Alors que la tempête Pedro quitte les Pyrénées-Orientales ce vendredi, le monde agricole commence à évaluer les dégâts causés dans les champs. Depuis quelques jours, le vent a soufflé presque chaque jour, en particulier après le passage des tempêtes Nils et Oriana. Les premières tournées sur le terrain vont permettre de mieux comprendre l'ampleur des dégâts.
Les retours initiaux font état de dégâts importants sur certaines exploitations. Éric Hostalnou, chef du service fruits et légumes à la Chambre d’agriculture, a déclaré : « On nous a signalé des dégâts sur les tunnels et les serres, ainsi que sur les cultures d’artichauts et dans les vergers. » À l’approche de la campagne, les artichauts plantés dans un sol saturé d’eau ont eu du mal à résister aux bourrasques.
Les parcelles les plus avancées, avec des capitelles lourdes, sont particulièrement touchées. On estime qu'entre 10 et 15 % de la production annuelle du département pourrait avoir été anéantie. Les serres et tunnels endommagés ont également perdu leur couverture en plastique, ce qui pourrait affecter des produits comme la salade, potentiellement contaminée par des débris plastiques.
La problématique actuelle est celle de la reconstruction avant la mise en place des cultures de printemps et d’été. Selon la Chambre d’agriculture, plus de 50 % des exploitations pourraient avoir subi des dégâts. Éric Hostalnou a souligné : « On ne sait pas si les entreprises seront disponibles pour venir réparer les dégâts à temps. »
Dans les vergers, les haies, qui protègent du vent, ont également souffert des bourrasques, parfois dépassant 130 km/h. Des dégâts ont été signalés sur des installations agrivoltaïques et des toits de caves coopératives, notamment à Pollestre et Terrats.

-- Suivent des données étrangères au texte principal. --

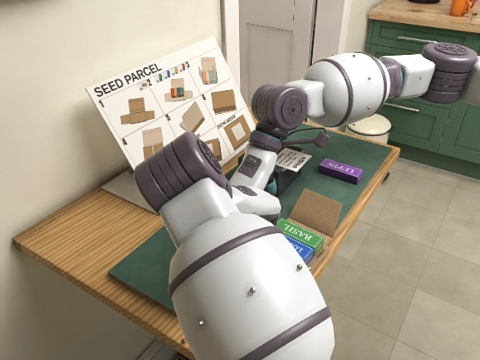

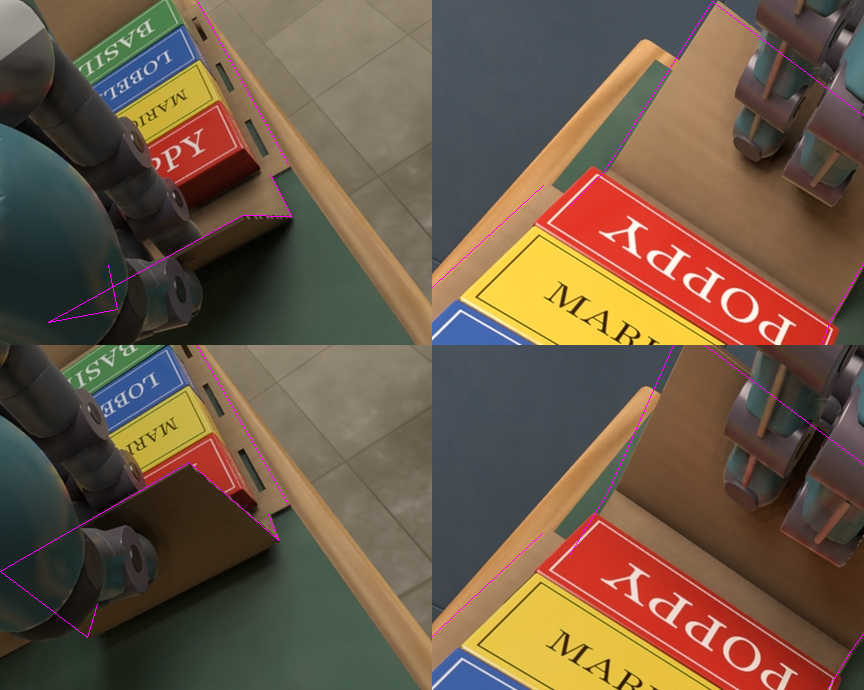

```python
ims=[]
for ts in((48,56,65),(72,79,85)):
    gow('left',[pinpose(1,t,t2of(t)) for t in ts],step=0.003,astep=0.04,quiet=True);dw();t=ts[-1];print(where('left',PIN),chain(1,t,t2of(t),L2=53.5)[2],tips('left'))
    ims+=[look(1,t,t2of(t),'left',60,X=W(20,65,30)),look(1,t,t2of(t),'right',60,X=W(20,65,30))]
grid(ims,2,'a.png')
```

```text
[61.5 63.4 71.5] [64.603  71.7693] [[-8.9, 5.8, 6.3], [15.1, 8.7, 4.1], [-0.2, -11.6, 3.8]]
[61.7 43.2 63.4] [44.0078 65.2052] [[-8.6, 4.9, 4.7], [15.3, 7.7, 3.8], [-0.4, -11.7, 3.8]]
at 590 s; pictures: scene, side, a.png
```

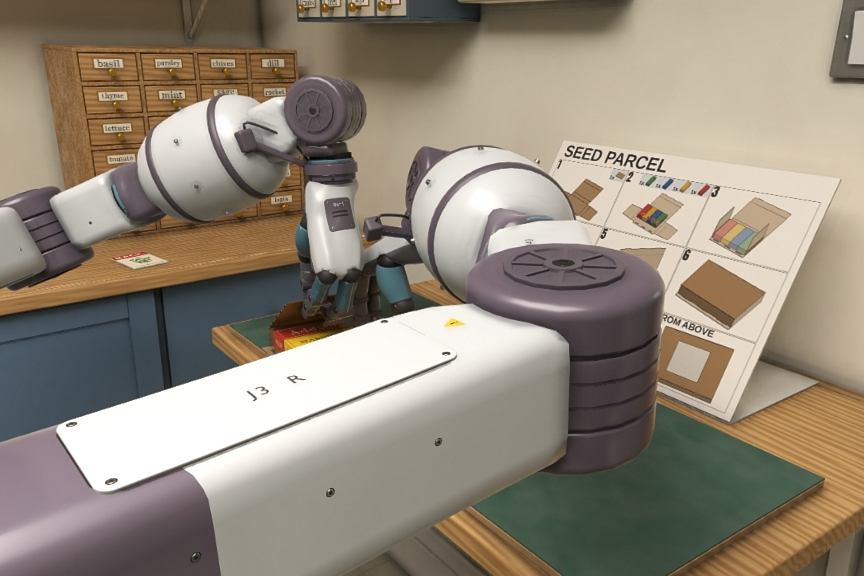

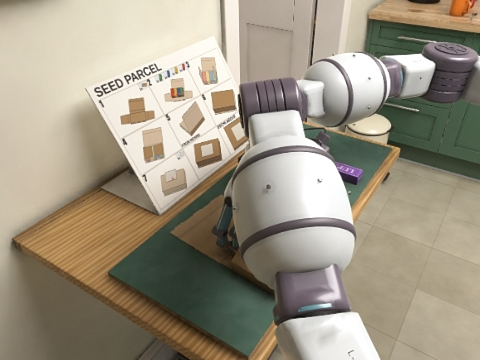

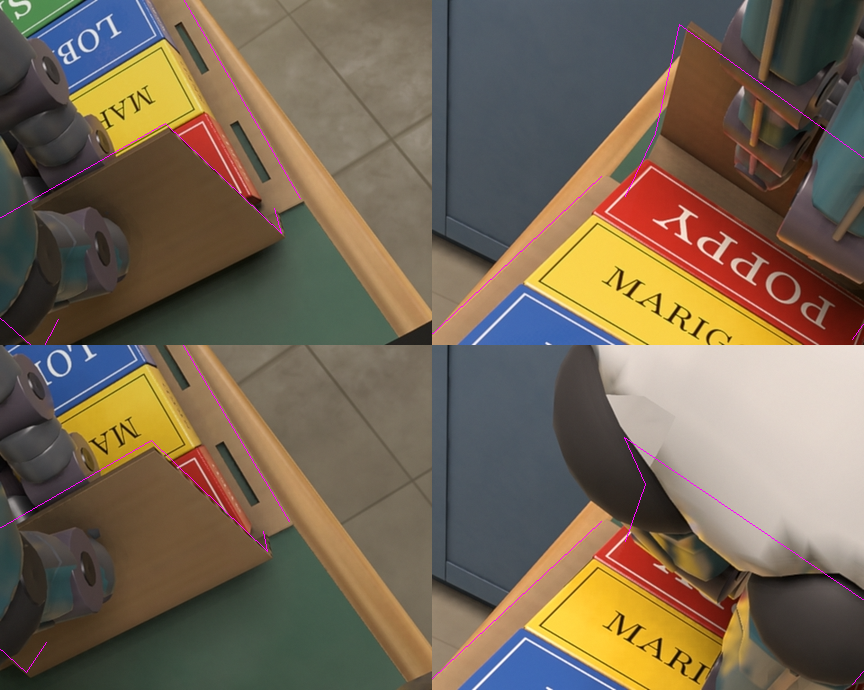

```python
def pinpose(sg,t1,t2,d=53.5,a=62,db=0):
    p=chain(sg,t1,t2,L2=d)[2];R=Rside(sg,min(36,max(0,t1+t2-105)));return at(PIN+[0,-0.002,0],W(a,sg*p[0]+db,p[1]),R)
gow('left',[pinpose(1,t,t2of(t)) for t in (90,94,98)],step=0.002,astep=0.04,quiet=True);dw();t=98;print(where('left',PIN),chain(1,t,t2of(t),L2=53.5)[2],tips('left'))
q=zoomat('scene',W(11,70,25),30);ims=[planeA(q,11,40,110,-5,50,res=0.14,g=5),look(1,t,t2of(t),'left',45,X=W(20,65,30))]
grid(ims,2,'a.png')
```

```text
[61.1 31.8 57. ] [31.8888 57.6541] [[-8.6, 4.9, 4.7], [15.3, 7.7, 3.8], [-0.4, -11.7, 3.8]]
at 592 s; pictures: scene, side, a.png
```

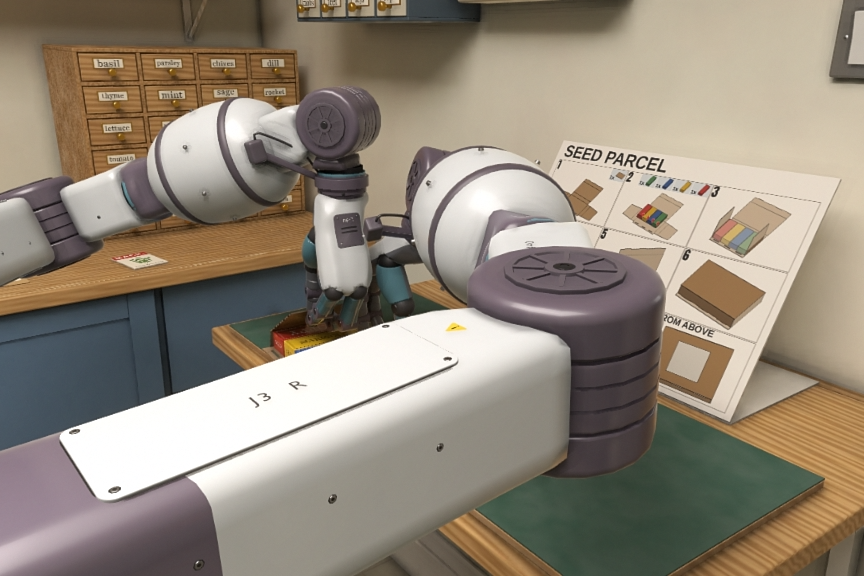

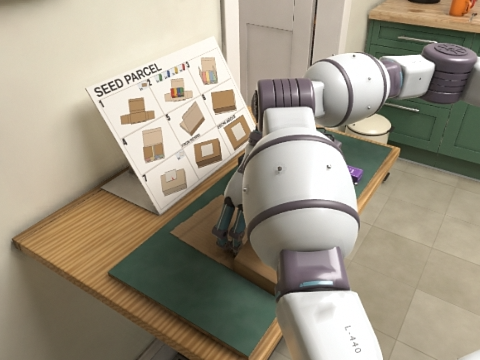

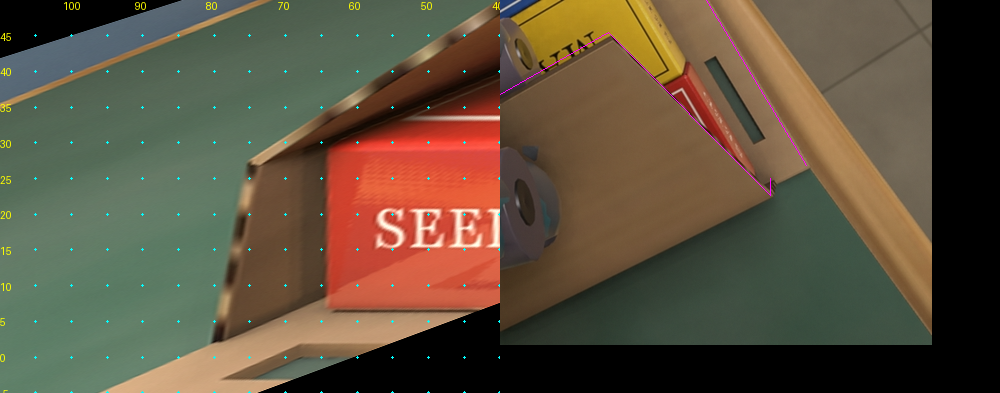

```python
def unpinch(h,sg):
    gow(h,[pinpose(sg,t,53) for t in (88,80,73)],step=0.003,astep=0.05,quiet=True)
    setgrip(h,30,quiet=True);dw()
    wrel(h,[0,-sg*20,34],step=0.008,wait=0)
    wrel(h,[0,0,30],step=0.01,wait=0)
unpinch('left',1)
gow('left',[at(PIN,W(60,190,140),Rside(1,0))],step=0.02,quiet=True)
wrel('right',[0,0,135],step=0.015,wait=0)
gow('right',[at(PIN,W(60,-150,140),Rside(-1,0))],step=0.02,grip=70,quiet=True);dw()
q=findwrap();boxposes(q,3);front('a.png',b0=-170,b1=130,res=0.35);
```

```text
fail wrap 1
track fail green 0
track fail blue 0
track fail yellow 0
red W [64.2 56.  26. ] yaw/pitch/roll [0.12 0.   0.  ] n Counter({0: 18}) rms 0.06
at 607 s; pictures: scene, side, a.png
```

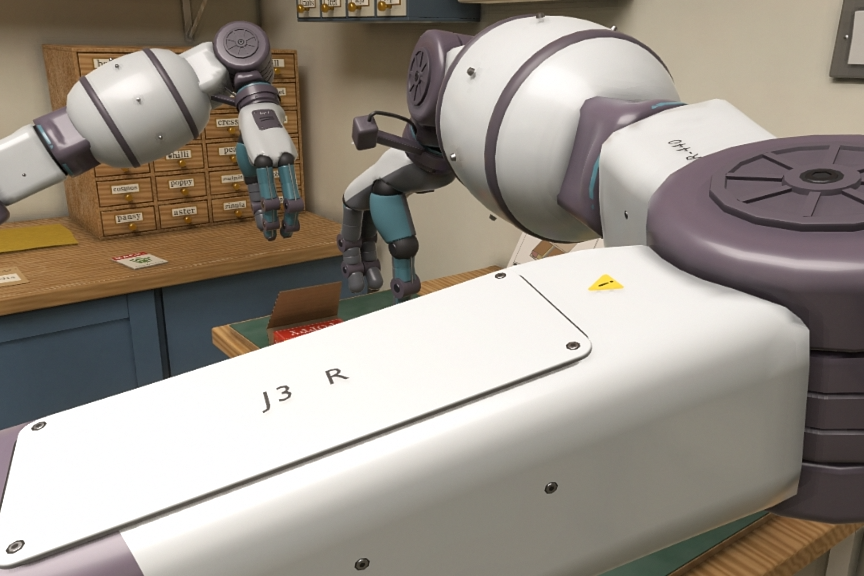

Les infrastructures d'irrigation ont également été affectées, avec des arbres couchés dans les canaux et des éboulements de falaise. Denis Basserie, représentant de Groupama Méditerranée, a déclaré : « Pour les trois départements que nous couvrons, nous avons enregistré 2 597 sinistres. » Bien qu'il n'y ait pas de gros dégâts, une multitude de petits sinistres a été constatée.
La moyenne des sinistres expertisés est légèrement en dessous de 4 000 euros. Les coûts pour les assureurs devraient se situer entre 12 et 15 millions d’euros pour ces trois départements, avec une facture similaire pour Pacifica, l’autre assureur des agriculteurs.
En somme, la tempête Pedro a eu un impact significatif sur l'agriculture des Pyrénées-Orientales. Les dégâts sur les cultures, les infrastructures et les sinistres à gérer représentent des défis majeurs pour les agriculteurs. La reconstruction rapide sera essentielle pour assurer la continuité des activités agricoles dans la région.